The chief speaker of the celebration told the assembled crowd, congratulations on your primaries, New York.
I am Dagon.
I am Malik.
I am Baal.
Serve me, and I will destroy all that is good and beautiful.
As the crowd cheered, one New York voter remarked, why isn't he running for president?
We could have just voted for him.
The speeches were followed by a brief ceremony in which the moral darkness of the Republicans and the moral debasement of the Democrats were conjured into human shape as a 12-story high figure of Donald Trump and an equally enormous Hillary Clinton.
Then the two gigantic golems were set loose to stage a titanic struggle destined to leave the entire nation in ruins.
It's sort of like the final fight between Superman and Zod at the end of Man of Steel, said one excited primary voter, except instead of just destroying a city and killing thousands, it could bring down the entire country, leaving millions dead in its wake.
The voter added, New York is the only state that didn't vote for the Declaration of Independence.
It's taken us more than 200 years, but we're finally going to put this whole America puppy to rest.
That's what I call New York values.
Trigger warning, I'm Andrew Clavin, and this is the Andrew Clavin Show.
All right, and into the maelstrom we go.
You were warned, and now we're here in the swirling darkness.
And the end of your republic is brought to you by Hillsdale College.
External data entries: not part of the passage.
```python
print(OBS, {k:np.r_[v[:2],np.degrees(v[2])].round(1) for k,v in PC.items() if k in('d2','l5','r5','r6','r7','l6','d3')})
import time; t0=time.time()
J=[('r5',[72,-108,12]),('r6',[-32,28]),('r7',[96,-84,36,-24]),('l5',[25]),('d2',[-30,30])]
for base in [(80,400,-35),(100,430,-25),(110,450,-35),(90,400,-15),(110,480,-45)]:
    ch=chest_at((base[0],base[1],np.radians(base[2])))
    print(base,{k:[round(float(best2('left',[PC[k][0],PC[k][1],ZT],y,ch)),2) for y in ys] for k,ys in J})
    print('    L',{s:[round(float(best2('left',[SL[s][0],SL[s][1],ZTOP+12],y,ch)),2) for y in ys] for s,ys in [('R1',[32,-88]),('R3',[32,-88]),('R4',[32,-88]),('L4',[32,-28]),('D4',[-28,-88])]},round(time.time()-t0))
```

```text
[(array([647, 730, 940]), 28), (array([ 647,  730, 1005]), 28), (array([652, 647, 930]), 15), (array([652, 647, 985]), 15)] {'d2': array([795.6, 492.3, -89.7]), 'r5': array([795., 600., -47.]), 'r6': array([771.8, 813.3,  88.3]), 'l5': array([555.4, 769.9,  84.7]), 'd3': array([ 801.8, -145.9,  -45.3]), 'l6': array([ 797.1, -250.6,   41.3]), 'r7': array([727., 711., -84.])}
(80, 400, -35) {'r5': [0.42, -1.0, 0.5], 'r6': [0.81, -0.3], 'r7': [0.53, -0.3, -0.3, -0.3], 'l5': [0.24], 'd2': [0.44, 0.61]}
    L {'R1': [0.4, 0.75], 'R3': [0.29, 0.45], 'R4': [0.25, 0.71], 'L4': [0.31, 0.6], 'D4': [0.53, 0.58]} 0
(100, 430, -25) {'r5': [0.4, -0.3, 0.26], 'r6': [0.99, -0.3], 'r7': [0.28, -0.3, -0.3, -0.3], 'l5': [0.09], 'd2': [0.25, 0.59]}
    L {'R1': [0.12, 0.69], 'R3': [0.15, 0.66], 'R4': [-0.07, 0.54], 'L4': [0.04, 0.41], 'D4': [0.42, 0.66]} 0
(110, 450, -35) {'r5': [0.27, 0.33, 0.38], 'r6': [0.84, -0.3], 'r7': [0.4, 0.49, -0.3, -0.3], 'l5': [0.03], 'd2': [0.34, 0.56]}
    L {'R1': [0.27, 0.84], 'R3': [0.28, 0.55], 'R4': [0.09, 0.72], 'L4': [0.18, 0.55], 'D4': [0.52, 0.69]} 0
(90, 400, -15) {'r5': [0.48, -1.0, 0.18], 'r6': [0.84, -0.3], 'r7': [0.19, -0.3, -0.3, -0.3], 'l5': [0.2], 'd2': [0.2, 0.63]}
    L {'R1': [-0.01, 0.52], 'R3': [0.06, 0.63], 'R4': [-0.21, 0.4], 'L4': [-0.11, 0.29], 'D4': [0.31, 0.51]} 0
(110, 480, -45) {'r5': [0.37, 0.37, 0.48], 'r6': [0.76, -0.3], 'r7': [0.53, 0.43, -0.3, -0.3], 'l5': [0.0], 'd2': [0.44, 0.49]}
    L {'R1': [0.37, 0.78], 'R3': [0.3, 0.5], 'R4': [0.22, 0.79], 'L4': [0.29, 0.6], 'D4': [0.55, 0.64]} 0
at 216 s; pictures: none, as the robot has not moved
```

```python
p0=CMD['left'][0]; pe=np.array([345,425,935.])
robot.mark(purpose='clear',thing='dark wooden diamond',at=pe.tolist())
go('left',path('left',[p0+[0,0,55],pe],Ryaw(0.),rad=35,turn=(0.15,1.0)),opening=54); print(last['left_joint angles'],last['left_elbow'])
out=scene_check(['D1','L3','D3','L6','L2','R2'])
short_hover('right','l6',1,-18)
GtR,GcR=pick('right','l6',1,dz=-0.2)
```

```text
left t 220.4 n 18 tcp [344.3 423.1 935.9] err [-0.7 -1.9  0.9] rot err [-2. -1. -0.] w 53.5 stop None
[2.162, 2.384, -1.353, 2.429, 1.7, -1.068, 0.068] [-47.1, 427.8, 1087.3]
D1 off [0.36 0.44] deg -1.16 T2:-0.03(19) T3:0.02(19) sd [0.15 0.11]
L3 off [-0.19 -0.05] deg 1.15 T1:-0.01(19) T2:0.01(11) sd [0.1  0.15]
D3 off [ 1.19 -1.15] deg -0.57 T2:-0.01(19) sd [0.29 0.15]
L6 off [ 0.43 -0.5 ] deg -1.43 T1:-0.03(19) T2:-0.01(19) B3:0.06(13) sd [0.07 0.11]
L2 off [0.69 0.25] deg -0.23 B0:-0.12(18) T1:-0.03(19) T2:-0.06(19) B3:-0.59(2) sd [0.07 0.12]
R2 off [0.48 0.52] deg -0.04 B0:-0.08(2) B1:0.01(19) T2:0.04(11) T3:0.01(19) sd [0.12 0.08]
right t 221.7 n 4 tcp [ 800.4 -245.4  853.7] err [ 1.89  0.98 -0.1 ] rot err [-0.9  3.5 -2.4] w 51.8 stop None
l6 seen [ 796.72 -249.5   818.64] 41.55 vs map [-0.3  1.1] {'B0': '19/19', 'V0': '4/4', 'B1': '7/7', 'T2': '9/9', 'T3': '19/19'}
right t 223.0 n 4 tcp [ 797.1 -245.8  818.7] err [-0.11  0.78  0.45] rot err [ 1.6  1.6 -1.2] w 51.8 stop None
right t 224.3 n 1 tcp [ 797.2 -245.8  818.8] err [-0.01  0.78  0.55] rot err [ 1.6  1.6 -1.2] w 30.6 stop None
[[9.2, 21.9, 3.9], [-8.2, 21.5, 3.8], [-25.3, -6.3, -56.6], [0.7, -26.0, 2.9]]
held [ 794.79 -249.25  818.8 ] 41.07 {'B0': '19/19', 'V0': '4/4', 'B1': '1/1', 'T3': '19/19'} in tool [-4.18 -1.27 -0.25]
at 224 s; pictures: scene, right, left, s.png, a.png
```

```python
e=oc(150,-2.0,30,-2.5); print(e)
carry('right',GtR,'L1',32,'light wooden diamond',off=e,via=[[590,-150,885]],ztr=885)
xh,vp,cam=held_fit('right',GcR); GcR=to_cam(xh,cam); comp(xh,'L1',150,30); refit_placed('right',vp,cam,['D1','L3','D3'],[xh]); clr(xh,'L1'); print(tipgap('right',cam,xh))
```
Hillsdale College will not give up.
They will not give up on the Republic.
We keep calling them.
We keep saying, forget it, it's over.
The whole thing is done.
Didn't you watch the New York primary?
No, I think if we teach people about the Constitution, the presidency, all right, so we're going to give them their chance.
Give them their chance to teach you about the presidency.
That's what they're teaching now.
It's a free course on the American presidency that is there to teach people that it is not supposed to be a monarchy.
So many current candidates view the presidency as the accumulation of all three powers, the legislative, the executive, and the judicial, but that is not how the framers designed it.
The framers are those guys with the hair who signed the constant.
Never mind.
Learn about the separation of powers and how to restore constitutional restraints in a free Hillsdale College course.
It's called the Presidency and the Constitution at hillsdale.edu slash Andrew.
That's where you sign up for it.
It's free, and it's at hillsdale.edu slash Andrew.
You get a new lesson every week right in your inbox from Hillsdale's professors and you can learn how the Constitution is meant to protect us from would-be dictators.
Don't be a low-information voter.
If you're a high-information voter, you not only vote for better candidates, but you can laugh at the person next to you, which is what life is all about in the end.
All right, New York, New York.
What a wonderful, wonderful night it was.
We'll take a look at the results and we'll discuss them.
We're going to start on the Democratic side because there's less to say.
Hillary Clinton won a convincing victory.
You know, it's funny.
I was listening to a lot of the commentary last night.
I was kind of flicking between Fox and CNN.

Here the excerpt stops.